We’re showing biomarker data at this AACR meeting 2018 for head and neck cancer patients treated with a PD-1 inhibitor, treated with pembrolizumab. These are data from the KEYNOTE-012 and KEYNOTE-055 studies. So it’s a relatively large cohort, about 250 patients treated with a PD-1 inhibitor. We’re looking at three biomarkers, all of which have potential clinical relevance. We’re looking as especially tumour mutational burden and then an inflammation signature, generally abbreviated as GEP or Gene Expression Profile. I don’t think we have any PD-L1 data, that’s already public, but it’s the largest dataset for head and neck cancer looking at tumour mutational burden and the inflammation signature.
So what does the data from these trials show so far?
KEYNOTE-012 and KEYNOTE-055 are studies that show efficacy of pembrolizumab for head and neck cancer, in fact KEYNOTE-012 led to approval of pembrolizumab for head and neck cancer in the United States. These are now the biomarker data looking at the tissue samples, trying to see if there’s maybe a way to better predict which patients benefit. The problem, obviously, is that only about 16-20% of patients benefit from pembrolizumab and this dataset looks at RNA, looking at inflammation genes, gamma interferon etc., trying to predict which patients benefit on inflamed tumours and then also looks at the number of mutations. Again, the suggestion is that maybe patients who have higher mutational burden are more likely to have benefit from immunotherapy, they might have more antigens and both of these actually work quite well.
What does this mean for the patient when it comes to treatment choices?
Right now I’m not sure that for head and neck cancer it’s quite yet ready for prime time but I think we’re getting close. In fact, at this AACR meeting we’re starting to see data for tumour mutational burden in lung cancer that maybe we can predict which patients have more benefit. Our data is interesting in the sense that all three biomarkers work well and can actually enrich for patients who have benefit. Neither of them are perfect in the sense that you cannot for sure say you have a lot of mutations, you will benefit or not benefit, but they all enrich for benefit and they’re actually fairly good at enrichment.
What is interesting is that they are not necessarily perfectly correlated. So inflammation, GEP and PD-L1 have some level of correlation, they measure in the tumour presence of inflammation, presence of immune cells. By contrast, tumour mutation burden is not well correlated, it measures something very different. Both GEP and PD-L1 correlate with benefit in respect to progression free survival and overall survival; tumour mutational burden only seems to correlate with benefit from progression free survival and not from overall survival and I’m not sure that I fully understand why that’s the case. So they’re different in their flavour. What we don’t quite yet know is how do we put them together, is there a way to actually make a composite biomarker. But all three are potentially ways to select patients for studies and we’re already seeing this. Some studies, like in lung cancer, enrich for PD-L1, enrich for tumour mutational burden and I think that’s what we’ll see for head and neck cancer as well and this is the dataset that provides the basis for that.

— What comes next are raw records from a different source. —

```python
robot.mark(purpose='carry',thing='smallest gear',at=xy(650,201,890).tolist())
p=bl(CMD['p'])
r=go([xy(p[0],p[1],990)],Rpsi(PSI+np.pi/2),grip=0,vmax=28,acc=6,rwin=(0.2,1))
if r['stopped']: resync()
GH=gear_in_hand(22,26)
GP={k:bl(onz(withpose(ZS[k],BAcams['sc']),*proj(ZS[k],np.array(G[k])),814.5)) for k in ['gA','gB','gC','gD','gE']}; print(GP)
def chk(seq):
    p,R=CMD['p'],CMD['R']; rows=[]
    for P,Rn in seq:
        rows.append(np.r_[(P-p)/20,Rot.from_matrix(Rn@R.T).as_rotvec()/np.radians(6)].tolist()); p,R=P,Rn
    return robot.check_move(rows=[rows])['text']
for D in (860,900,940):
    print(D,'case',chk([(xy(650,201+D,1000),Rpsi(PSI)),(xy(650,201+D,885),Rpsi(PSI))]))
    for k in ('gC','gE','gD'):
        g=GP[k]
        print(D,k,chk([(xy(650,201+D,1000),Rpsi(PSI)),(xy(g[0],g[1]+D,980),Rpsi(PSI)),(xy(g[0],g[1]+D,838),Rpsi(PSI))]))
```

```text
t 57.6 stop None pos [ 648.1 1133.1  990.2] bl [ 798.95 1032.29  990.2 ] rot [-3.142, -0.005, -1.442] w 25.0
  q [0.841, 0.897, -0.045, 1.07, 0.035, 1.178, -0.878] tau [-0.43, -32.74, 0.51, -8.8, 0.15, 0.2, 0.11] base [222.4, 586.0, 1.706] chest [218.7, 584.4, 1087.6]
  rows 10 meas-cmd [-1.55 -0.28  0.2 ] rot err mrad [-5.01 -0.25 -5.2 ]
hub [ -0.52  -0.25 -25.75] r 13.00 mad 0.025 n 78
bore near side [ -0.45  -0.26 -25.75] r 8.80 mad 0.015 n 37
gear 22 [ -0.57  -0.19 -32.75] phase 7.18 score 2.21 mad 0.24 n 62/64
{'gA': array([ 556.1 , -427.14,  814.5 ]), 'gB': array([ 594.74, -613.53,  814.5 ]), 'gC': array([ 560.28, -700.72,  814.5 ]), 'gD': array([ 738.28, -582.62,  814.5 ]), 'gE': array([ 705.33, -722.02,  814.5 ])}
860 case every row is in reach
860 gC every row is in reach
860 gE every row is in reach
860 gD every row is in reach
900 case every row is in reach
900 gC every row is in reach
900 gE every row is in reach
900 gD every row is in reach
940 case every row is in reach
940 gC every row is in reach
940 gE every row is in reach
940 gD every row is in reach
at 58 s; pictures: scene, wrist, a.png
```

Does lead on to the next steps for this research?
I think we will see data forthcoming in the first line setting for head and neck cancer. There are three large studies in the first line setting right now, there is KEYNOTE-048, there is the KESTREL study and there is CHECKMATE-651, so combinations of a PD-1 or PD-L1 agent with CTLA-4 or combinations of a PD-1 agent with chemotherapy. And also single agent first line data. So these studies will likely employ biomarkers such as PD-L1 or maybe tumour mutational burden, we’ll have to see what actually comes out, to select the right patients for those treatments. So I think within a year or maybe two years we’ll actually get those data and these biomarkers will become clinically relevant I would predict.
Anything you’d like to add?
These biomarkers are also important for the future in the sense that not only are PD-1, PD-L1 agents clinically meaningful but we’re also starting to think about combination strategies. I believe these biomarkers will be key in identifying which combinations we should use for which patients. Maybe tumour mutational burden is particularly good for CTLA-4 combinations, at least the lung cancer data that we’ll see here at AACR may suggest it. I haven’t seen the details but it certainly looks like this. I would predict that there is a good chance that tumour mutational burden will find a role for CTLA-4 more commonly, I think there’s a chance. What about other combinations? We just heard that the ECHO-301 study was negative, that’s an IDO combination study. We haven’t looked at these biomarkers – maybe GEP will be helpful there; IDO is certainly one of the genes in the GEP signature. So I believe that these biomarkers will be helpful not just in enriching patients for the first line setting but I think that they will also be helpful in identifying the right patients for which combination and will lead to more personalising immunotherapy – which treatment do you get if you have which immunophenotype.